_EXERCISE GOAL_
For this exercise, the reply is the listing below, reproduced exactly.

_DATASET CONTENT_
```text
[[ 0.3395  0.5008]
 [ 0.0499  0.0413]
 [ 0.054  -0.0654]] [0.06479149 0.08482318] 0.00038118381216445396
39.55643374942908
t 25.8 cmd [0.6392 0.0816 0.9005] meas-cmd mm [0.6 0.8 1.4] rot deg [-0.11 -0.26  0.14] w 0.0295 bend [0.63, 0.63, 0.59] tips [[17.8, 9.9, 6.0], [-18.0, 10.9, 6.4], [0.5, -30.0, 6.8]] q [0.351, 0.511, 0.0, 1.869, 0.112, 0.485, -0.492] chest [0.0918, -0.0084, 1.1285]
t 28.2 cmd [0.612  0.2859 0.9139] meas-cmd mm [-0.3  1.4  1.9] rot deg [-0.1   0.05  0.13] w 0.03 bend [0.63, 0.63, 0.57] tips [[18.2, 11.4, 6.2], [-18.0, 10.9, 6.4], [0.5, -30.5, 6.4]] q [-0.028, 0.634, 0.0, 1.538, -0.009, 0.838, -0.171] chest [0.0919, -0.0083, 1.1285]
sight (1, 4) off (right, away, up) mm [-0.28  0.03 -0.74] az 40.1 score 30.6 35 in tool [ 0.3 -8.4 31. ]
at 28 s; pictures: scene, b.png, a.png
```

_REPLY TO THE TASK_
```text
[[ 0.3395  0.5008]
 [ 0.0499  0.0413]
 [ 0.054  -0.0654]] [0.06479149 0.08482318] 0.00038118381216445396
39.55643374942908
t 25.8 cmd [0.6392 0.0816 0.9005] meas-cmd mm [0.6 0.8 1.4] rot deg [-0.11 -0.26  0.14] w 0.0295 bend [0.63, 0.63, 0.59] tips [[17.8, 9.9, 6.0], [-18.0, 10.9, 6.4], [0.5, -30.0, 6.8]] q [0.351, 0.511, 0.0, 1.869, 0.112, 0.485, -0.492] chest [0.0918, -0.0084, 1.1285]
t 28.2 cmd [0.612  0.2859 0.9139] meas-cmd mm [-0.3  1.4  1.9] rot deg [-0.1   0.05  0.13] w 0.03 bend [0.63, 0.63, 0.57] tips [[18.2, 11.4, 6.2], [-18.0, 10.9, 6.4], [0.5, -30.5, 6.4]] q [-0.028, 0.634, 0.0, 1.538, -0.009, 0.838, -0.171] chest [0.0919, -0.0083, 1.1285]
sight (1, 4) off (right, away, up) mm [-0.28  0.03 -0.74] az 40.1 score 30.6 35 in tool [ 0.3 -8.4 31. ]
at 28 s; pictures: scene, b.png, a.png
```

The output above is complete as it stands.